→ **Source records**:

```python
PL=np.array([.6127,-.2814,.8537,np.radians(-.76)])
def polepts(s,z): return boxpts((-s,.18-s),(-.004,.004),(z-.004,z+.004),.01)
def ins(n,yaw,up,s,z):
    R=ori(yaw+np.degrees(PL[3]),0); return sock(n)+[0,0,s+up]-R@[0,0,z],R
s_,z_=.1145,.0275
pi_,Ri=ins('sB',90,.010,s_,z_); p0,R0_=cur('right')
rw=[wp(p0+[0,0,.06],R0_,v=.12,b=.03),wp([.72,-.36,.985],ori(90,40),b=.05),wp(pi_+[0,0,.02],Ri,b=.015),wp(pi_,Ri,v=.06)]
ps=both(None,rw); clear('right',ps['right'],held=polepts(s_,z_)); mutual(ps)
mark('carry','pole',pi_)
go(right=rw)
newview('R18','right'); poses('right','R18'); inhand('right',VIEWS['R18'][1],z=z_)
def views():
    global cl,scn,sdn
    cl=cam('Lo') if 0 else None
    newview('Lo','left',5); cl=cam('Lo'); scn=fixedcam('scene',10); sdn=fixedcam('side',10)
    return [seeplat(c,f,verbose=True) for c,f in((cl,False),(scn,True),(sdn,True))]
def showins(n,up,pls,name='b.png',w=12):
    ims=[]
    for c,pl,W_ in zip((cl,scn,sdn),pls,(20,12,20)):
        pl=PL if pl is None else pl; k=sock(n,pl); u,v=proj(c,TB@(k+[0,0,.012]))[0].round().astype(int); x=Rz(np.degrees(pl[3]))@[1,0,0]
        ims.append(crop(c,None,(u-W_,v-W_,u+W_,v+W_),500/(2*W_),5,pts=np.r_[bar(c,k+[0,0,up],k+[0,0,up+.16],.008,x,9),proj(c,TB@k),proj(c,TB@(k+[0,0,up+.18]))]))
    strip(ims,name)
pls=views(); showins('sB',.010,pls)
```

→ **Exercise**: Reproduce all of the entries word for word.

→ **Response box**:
```python
PL=np.array([.6127,-.2814,.8537,np.radians(-.76)])
def polepts(s,z): return boxpts((-s,.18-s),(-.004,.004),(z-.004,z+.004),.01)
def ins(n,yaw,up,s,z):
    R=ori(yaw+np.degrees(PL[3]),0); return sock(n)+[0,0,s+up]-R@[0,0,z],R
s_,z_=.1145,.0275
pi_,Ri=ins('sB',90,.010,s_,z_); p0,R0_=cur('right')
rw=[wp(p0+[0,0,.06],R0_,v=.12,b=.03),wp([.72,-.36,.985],ori(90,40),b=.05),wp(pi_+[0,0,.02],Ri,b=.015),wp(pi_,Ri,v=.06)]
ps=both(None,rw); clear('right',ps['right'],held=polepts(s_,z_)); mutual(ps)
mark('carry','pole',pi_)
go(right=rw)
newview('R18','right'); poses('right','R18'); inhand('right',VIEWS['R18'][1],z=z_)
def views():
    global cl,scn,sdn
    cl=cam('Lo') if 0 else None
    newview('Lo','left',5); cl=cam('Lo'); scn=fixedcam('scene',10); sdn=fixedcam('side',10)
    return [seeplat(c,f,verbose=True) for c,f in((cl,False),(scn,True),(sdn,True))]
def showins(n,up,pls,name='b.png',w=12):
    ims=[]
    for c,pl,W_ in zip((cl,scn,sdn),pls,(20,12,20)):
        pl=PL if pl is None else pl; k=sock(n,pl); u,v=proj(c,TB@(k+[0,0,.012]))[0].round().astype(int); x=Rz(np.degrees(pl[3]))@[1,0,0]
        ims.append(crop(c,None,(u-W_,v-W_,u+W_,v+W_),500/(2*W_),5,pts=np.r_[bar(c,k+[0,0,up],k+[0,0,up+.16],.008,x,9),proj(c,TB@k),proj(c,TB@(k+[0,0,up+.18]))]))
    strip(ims,name)
pls=views(); showins('sB',.010,pls)
```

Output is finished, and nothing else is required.